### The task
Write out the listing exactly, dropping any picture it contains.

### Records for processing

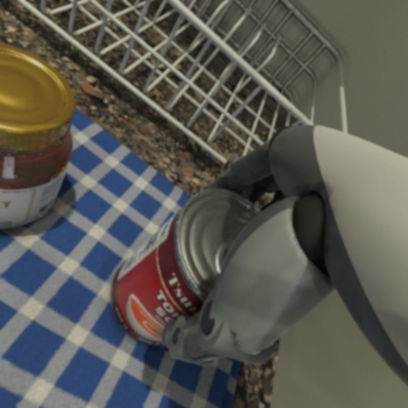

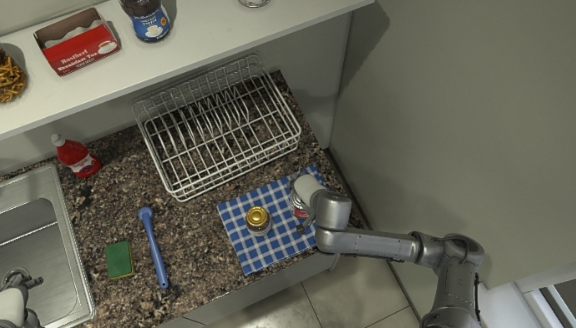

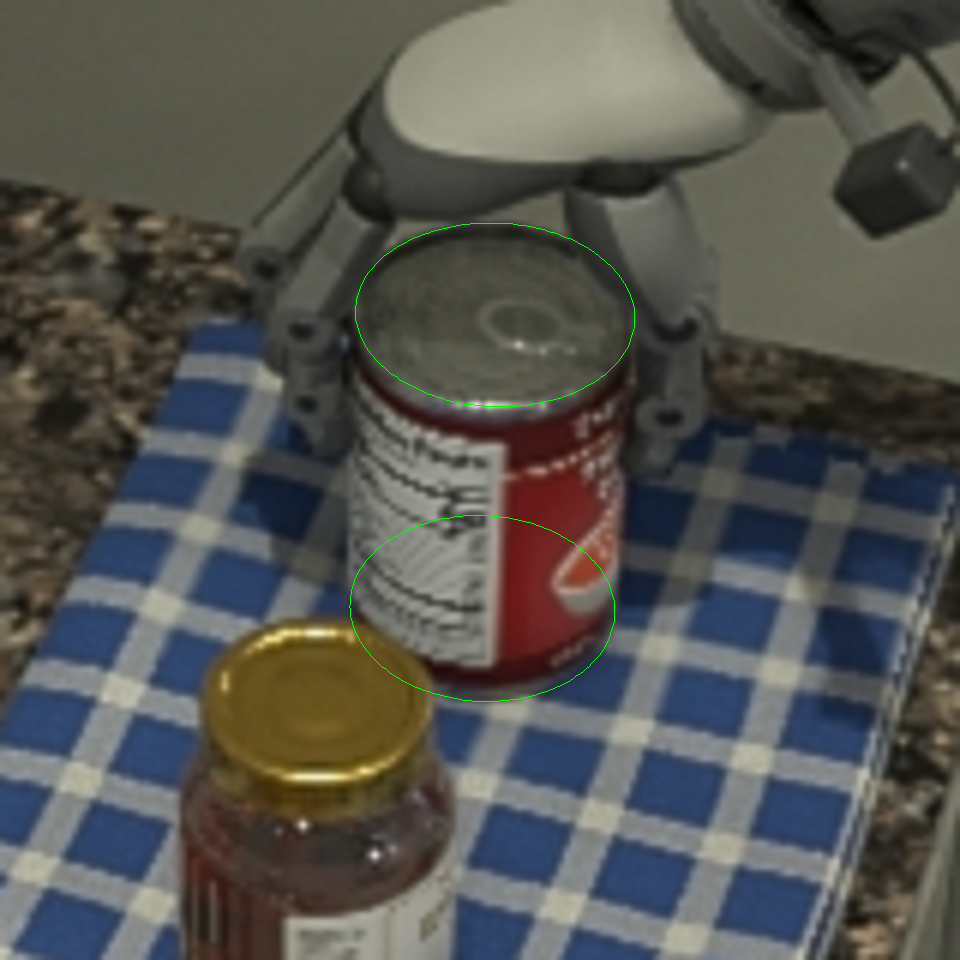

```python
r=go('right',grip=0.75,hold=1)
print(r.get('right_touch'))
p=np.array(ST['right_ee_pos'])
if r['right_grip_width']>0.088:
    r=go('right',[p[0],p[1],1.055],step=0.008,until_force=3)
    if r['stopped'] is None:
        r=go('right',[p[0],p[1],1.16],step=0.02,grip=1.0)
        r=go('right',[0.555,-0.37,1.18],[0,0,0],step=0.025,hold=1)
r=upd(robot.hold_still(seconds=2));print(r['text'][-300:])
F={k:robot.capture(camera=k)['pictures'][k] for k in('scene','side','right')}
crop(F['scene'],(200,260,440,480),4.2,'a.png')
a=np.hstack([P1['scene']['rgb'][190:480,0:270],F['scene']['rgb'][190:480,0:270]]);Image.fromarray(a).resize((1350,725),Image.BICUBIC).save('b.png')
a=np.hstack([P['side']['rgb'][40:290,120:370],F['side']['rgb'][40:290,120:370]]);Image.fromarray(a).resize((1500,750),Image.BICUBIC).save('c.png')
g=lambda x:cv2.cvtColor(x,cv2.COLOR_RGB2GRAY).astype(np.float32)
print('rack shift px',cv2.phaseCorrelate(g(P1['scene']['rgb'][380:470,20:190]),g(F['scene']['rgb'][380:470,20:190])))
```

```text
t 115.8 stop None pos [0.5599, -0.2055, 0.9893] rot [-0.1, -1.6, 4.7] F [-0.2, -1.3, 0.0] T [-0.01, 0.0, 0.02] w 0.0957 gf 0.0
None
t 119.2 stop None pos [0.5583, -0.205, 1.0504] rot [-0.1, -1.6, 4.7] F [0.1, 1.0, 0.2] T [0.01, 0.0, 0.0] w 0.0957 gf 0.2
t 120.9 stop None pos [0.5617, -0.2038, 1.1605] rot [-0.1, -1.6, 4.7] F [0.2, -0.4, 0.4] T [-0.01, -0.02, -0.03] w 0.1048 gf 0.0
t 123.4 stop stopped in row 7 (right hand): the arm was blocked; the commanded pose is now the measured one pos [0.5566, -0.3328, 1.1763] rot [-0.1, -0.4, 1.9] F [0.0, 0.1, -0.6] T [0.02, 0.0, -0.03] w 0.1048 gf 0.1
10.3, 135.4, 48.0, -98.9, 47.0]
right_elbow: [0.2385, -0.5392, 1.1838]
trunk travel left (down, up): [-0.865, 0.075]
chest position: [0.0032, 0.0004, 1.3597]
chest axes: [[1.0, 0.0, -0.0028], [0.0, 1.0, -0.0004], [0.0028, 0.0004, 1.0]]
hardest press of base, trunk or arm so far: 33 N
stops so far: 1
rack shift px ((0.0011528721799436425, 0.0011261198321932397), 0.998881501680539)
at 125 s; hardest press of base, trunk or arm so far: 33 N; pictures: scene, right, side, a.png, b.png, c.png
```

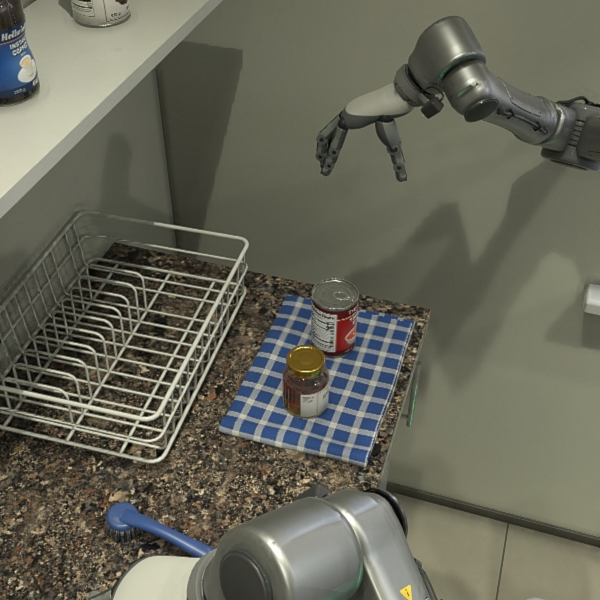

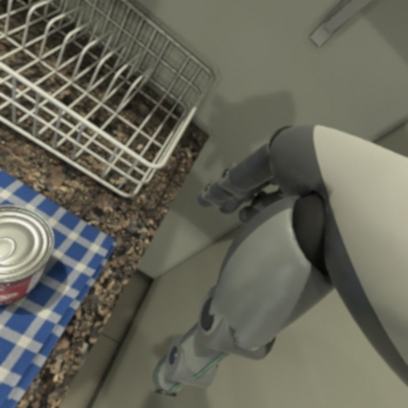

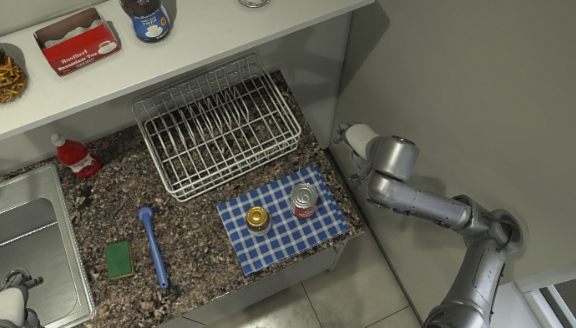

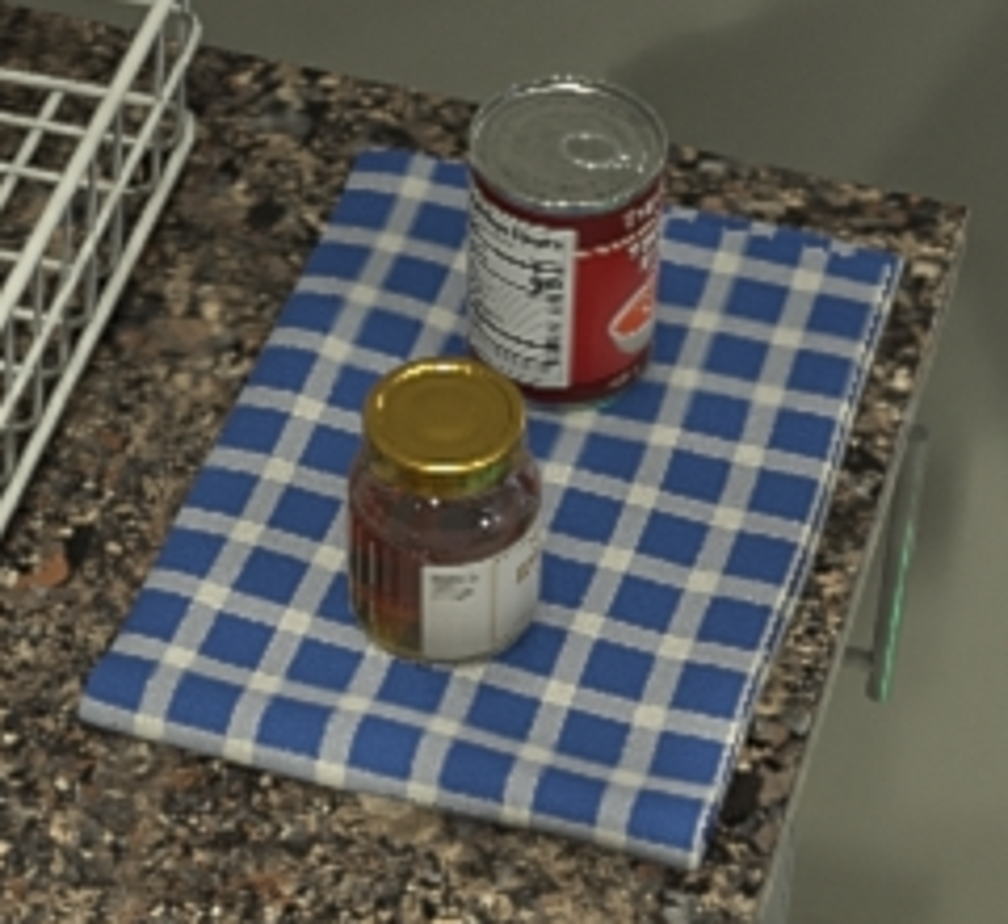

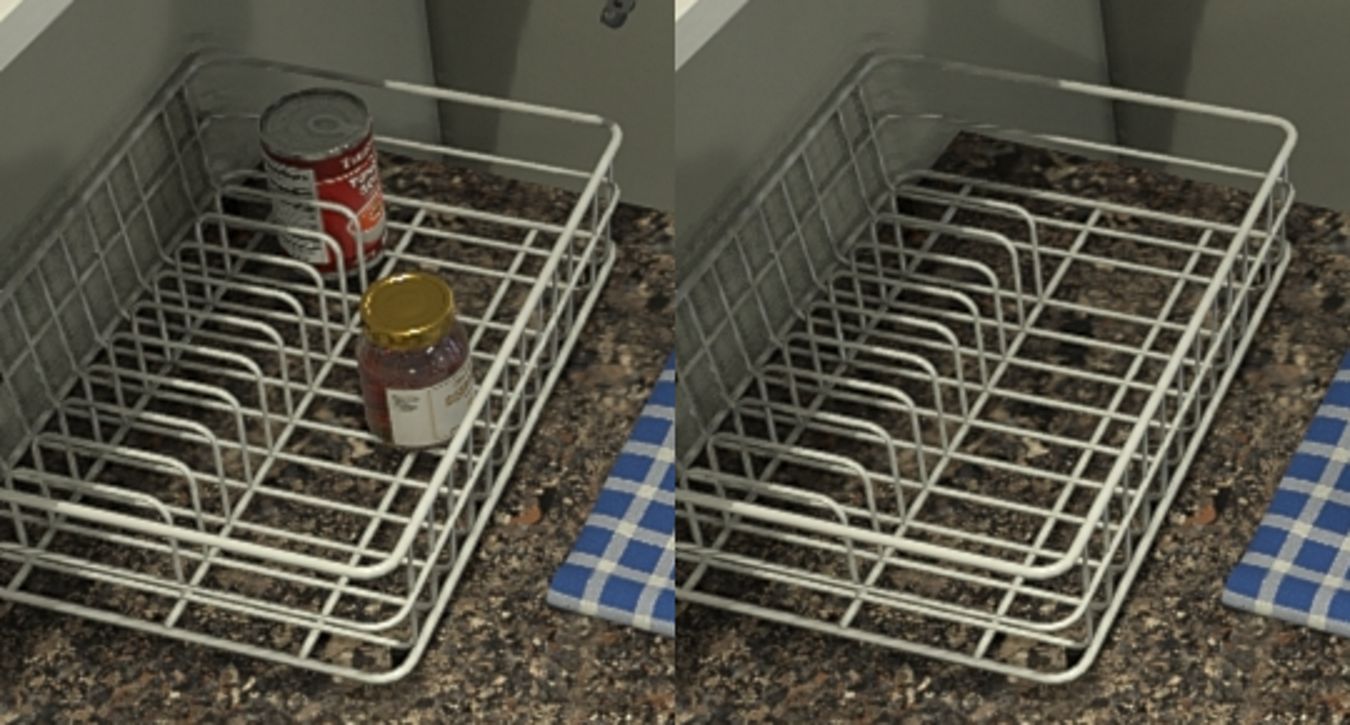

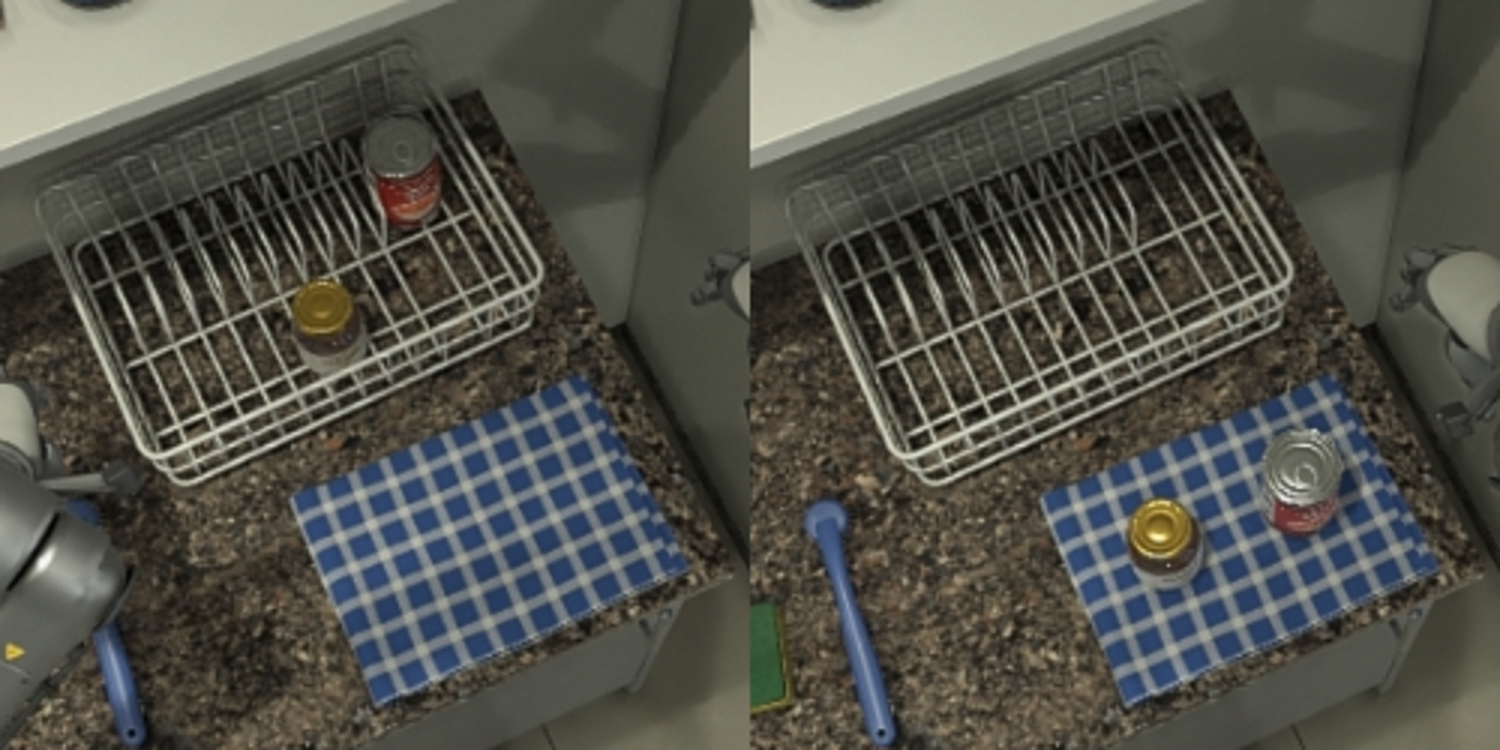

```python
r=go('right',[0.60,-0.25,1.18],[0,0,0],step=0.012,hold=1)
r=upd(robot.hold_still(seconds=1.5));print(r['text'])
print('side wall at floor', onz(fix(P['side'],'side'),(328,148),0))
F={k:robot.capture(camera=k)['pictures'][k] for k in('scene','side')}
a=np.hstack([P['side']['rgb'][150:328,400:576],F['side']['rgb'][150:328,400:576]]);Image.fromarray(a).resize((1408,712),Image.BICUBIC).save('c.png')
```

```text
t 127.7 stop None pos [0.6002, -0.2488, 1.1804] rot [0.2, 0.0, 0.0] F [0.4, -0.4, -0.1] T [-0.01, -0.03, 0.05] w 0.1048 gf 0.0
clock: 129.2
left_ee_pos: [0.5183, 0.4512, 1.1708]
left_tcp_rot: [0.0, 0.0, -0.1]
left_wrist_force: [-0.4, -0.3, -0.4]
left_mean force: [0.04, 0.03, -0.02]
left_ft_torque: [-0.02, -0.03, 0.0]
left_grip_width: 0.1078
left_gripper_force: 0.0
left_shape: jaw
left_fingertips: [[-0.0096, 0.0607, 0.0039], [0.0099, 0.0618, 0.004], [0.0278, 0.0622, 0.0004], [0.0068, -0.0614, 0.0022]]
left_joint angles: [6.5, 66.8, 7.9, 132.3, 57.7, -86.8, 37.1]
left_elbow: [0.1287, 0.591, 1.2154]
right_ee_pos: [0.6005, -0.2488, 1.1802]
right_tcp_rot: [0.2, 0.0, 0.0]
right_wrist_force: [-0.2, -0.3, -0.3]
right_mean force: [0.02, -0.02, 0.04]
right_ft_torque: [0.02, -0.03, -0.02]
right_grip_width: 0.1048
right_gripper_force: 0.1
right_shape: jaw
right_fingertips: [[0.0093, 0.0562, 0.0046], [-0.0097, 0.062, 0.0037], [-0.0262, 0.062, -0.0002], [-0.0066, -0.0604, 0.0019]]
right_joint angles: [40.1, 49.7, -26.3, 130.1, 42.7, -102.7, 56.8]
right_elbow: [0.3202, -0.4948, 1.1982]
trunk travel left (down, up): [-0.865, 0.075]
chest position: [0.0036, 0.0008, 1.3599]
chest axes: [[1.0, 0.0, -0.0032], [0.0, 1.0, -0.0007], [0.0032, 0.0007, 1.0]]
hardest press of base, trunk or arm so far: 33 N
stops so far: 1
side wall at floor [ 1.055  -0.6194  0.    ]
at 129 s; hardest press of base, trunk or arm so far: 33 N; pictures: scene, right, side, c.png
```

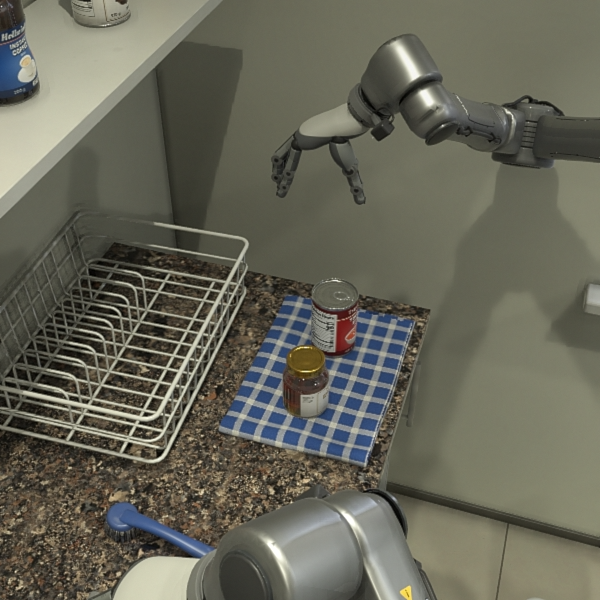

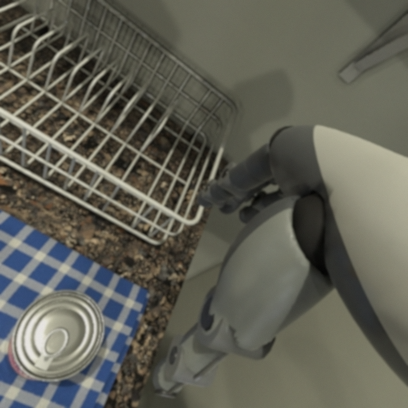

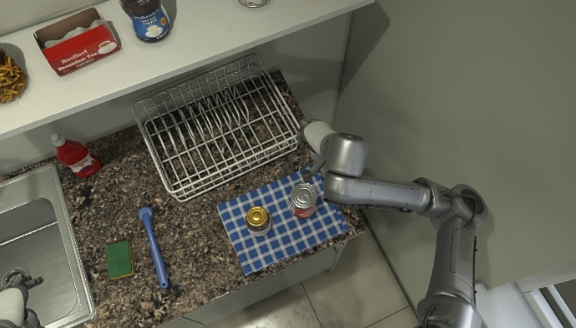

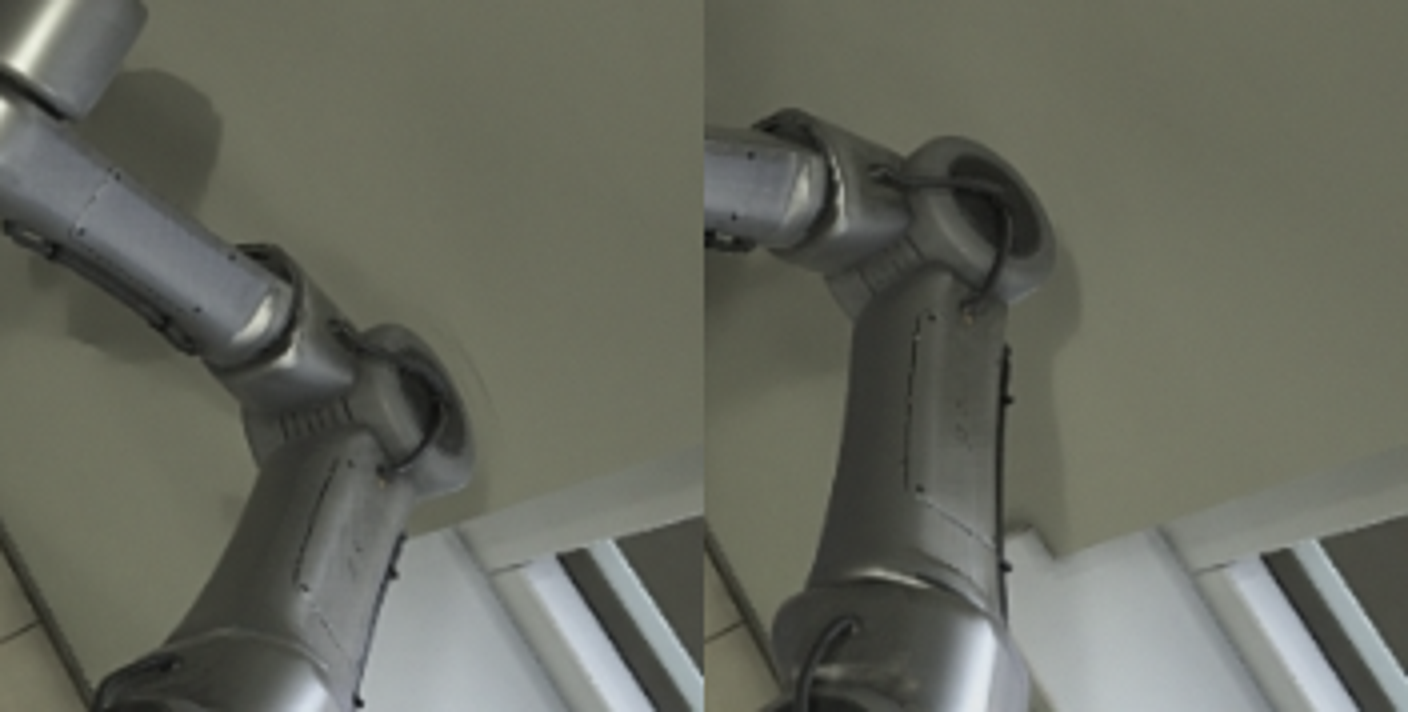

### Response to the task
```python
r=go('right',grip=0.75,hold=1)
print(r.get('right_touch'))
p=np.array(ST['right_ee_pos'])
if r['right_grip_width']>0.088:
    r=go('right',[p[0],p[1],1.055],step=0.008,until_force=3)
    if r['stopped'] is None:
        r=go('right',[p[0],p[1],1.16],step=0.02,grip=1.0)
        r=go('right',[0.555,-0.37,1.18],[0,0,0],step=0.025,hold=1)
r=upd(robot.hold_still(seconds=2));print(r['text'][-300:])
F={k:robot.capture(camera=k)['pictures'][k] for k in('scene','side','right')}
crop(F['scene'],(200,260,440,480),4.2,'a.png')
a=np.hstack([P1['scene']['rgb'][190:480,0:270],F['scene']['rgb'][190:480,0:270]]);Image.fromarray(a).resize((1350,725),Image.BICUBIC).save('b.png')
a=np.hstack([P['side']['rgb'][40:290,120:370],F['side']['rgb'][40:290,120:370]]);Image.fromarray(a).resize((1500,750),Image.BICUBIC).save('c.png')
g=lambda x:cv2.cvtColor(x,cv2.COLOR_RGB2GRAY).astype(np.float32)
print('rack shift px',cv2.phaseCorrelate(g(P1['scene']['rgb'][380:470,20:190]),g(F['scene']['rgb'][380:470,20:190])))
```

```text
t 115.8 stop None pos [0.5599, -0.2055, 0.9893] rot [-0.1, -1.6, 4.7] F [-0.2, -1.3, 0.0] T [-0.01, 0.0, 0.02] w 0.0957 gf 0.0
None
t 119.2 stop None pos [0.5583, -0.205, 1.0504] rot [-0.1, -1.6, 4.7] F [0.1, 1.0, 0.2] T [0.01, 0.0, 0.0] w 0.0957 gf 0.2
t 120.9 stop None pos [0.5617, -0.2038, 1.1605] rot [-0.1, -1.6, 4.7] F [0.2, -0.4, 0.4] T [-0.01, -0.02, -0.03] w 0.1048 gf 0.0
t 123.4 stop stopped in row 7 (right hand): the arm was blocked; the commanded pose is now the measured one pos [0.5566, -0.3328, 1.1763] rot [-0.1, -0.4, 1.9] F [0.0, 0.1, -0.6] T [0.02, 0.0, -0.03] w 0.1048 gf 0.1
10.3, 135.4, 48.0, -98.9, 47.0]
right_elbow: [0.2385, -0.5392, 1.1838]
trunk travel left (down, up): [-0.865, 0.075]
chest position: [0.0032, 0.0004, 1.3597]
chest axes: [[1.0, 0.0, -0.0028], [0.0, 1.0, -0.0004], [0.0028, 0.0004, 1.0]]
hardest press of base, trunk or arm so far: 33 N
stops so far: 1
rack shift px ((0.0011528721799436425, 0.0011261198321932397), 0.998881501680539)
at 125 s; hardest press of base, trunk or arm so far: 33 N; pictures: scene, right, side, a.png, b.png, c.png
```







```python
r=go('right',[0.60,-0.25,1.18],[0,0,0],step=0.012,hold=1)
r=upd(robot.hold_still(seconds=1.5));print(r['text'])
print('side wall at floor', onz(fix(P['side'],'side'),(328,148),0))
F={k:robot.capture(camera=k)['pictures'][k] for k in('scene','side')}
a=np.hstack([P['side']['rgb'][150:328,400:576],F['side']['rgb'][150:328,400:576]]);Image.fromarray(a).resize((1408,712),Image.BICUBIC).save('c.png')
```

```text
t 127.7 stop None pos [0.6002, -0.2488, 1.1804] rot [0.2, 0.0, 0.0] F [0.4, -0.4, -0.1] T [-0.01, -0.03, 0.05] w 0.1048 gf 0.0
clock: 129.2
left_ee_pos: [0.5183, 0.4512, 1.1708]
left_tcp_rot: [0.0, 0.0, -0.1]
left_wrist_force: [-0.4, -0.3, -0.4]
left_mean force: [0.04, 0.03, -0.02]
left_ft_torque: [-0.02, -0.03, 0.0]
left_grip_width: 0.1078
left_gripper_force: 0.0
left_shape: jaw
left_fingertips: [[-0.0096, 0.0607, 0.0039], [0.0099, 0.0618, 0.004], [0.0278, 0.0622, 0.0004], [0.0068, -0.0614, 0.0022]]
left_joint angles: [6.5, 66.8, 7.9, 132.3, 57.7, -86.8, 37.1]
left_elbow: [0.1287, 0.591, 1.2154]
right_ee_pos: [0.6005, -0.2488, 1.1802]
right_tcp_rot: [0.2, 0.0, 0.0]
right_wrist_force: [-0.2, -0.3, -0.3]
right_mean force: [0.02, -0.02, 0.04]
right_ft_torque: [0.02, -0.03, -0.02]
right_grip_width: 0.1048
right_gripper_force: 0.1
right_shape: jaw
right_fingertips: [[0.0093, 0.0562, 0.0046], [-0.0097, 0.062, 0.0037], [-0.0262, 0.062, -0.0002], [-0.0066, -0.0604, 0.0019]]
right_joint angles: [40.1, 49.7, -26.3, 130.1, 42.7, -102.7, 56.8]
right_elbow: [0.3202, -0.4948, 1.1982]
trunk travel left (down, up): [-0.865, 0.075]
chest position: [0.0036, 0.0008, 1.3599]
chest axes: [[1.0, 0.0, -0.0032], [0.0, 1.0, -0.0007], [0.0032, 0.0007, 1.0]]
hardest press of base, trunk or arm so far: 33 N
stops so far: 1
side wall at floor [ 1.055  -0.6194  0.    ]
at 129 s; hardest press of base, trunk or arm so far: 33 N; pictures: scene, right, side, c.png
```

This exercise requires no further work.